A mainline conservative will receive approval from both sides of the aisle in my point of view. But I think we need to take care here. If the president decides that this is about bragging rights within a political squabble as opposed to constitutional rights, which is really the mission of the protection of those rights by the Supreme Court, then we’re going to have a terrible confrontation here. We don’t need that.

There are so many qualified men — and let me underline women — that the president can choose from across America who will have a centrist and moderate point of view, not to far to the left, not to far to the right who really are not going to be caught up in the vortex of the controversy that surrounded Harriet Miers.

MARGARET WARNER: And, Senator Brownback, what would be your advice to the president and the White House right now?
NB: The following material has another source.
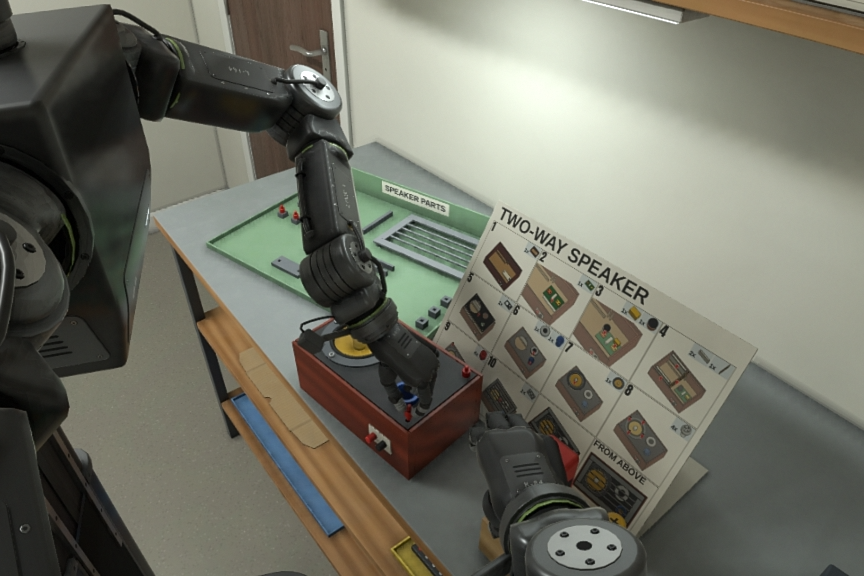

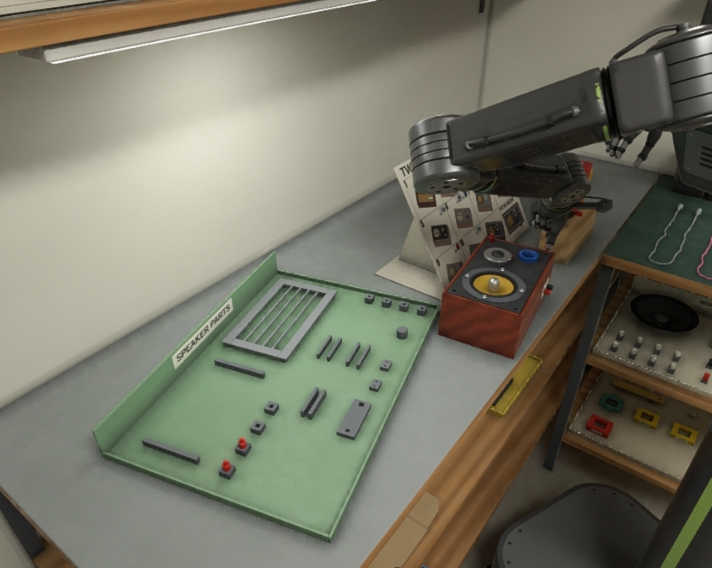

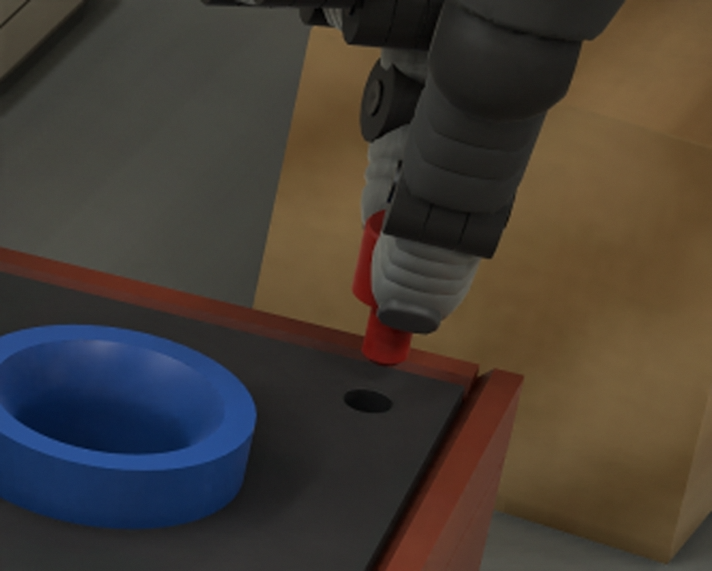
Should he go for a kind of mainstream conservative in the view of Senator Durbin, or would you encourage him to pick a fight over someone in the mold of Antonin Scalia?

SEN. SAM BROWNBACK: Well, I would urge the president to do as he said during the campaign, that the American public elected him to do, that most of the American public agrees with, and that is to nominate somebody that would push for a court to be a court and talk about judicial restraint and that in a number of these areas, the court shouldn’t be involved in and should leave up to the legislative bodies.

And I know my colleagues on other side of the aisle will probably define this as saying that’s somebody that’s too conservative, but I hope that they’ll look at this individual, let them have a fair vote up or down, 51 votes, not a super majority 60-vote requirement, so that we can go ahead and have this consideration, have this debate and give our advice and consent.

MARGARET WARNER: Sens. Brownback and Durbin, thank you both.


SEN. DICK DURBIN: Thank you.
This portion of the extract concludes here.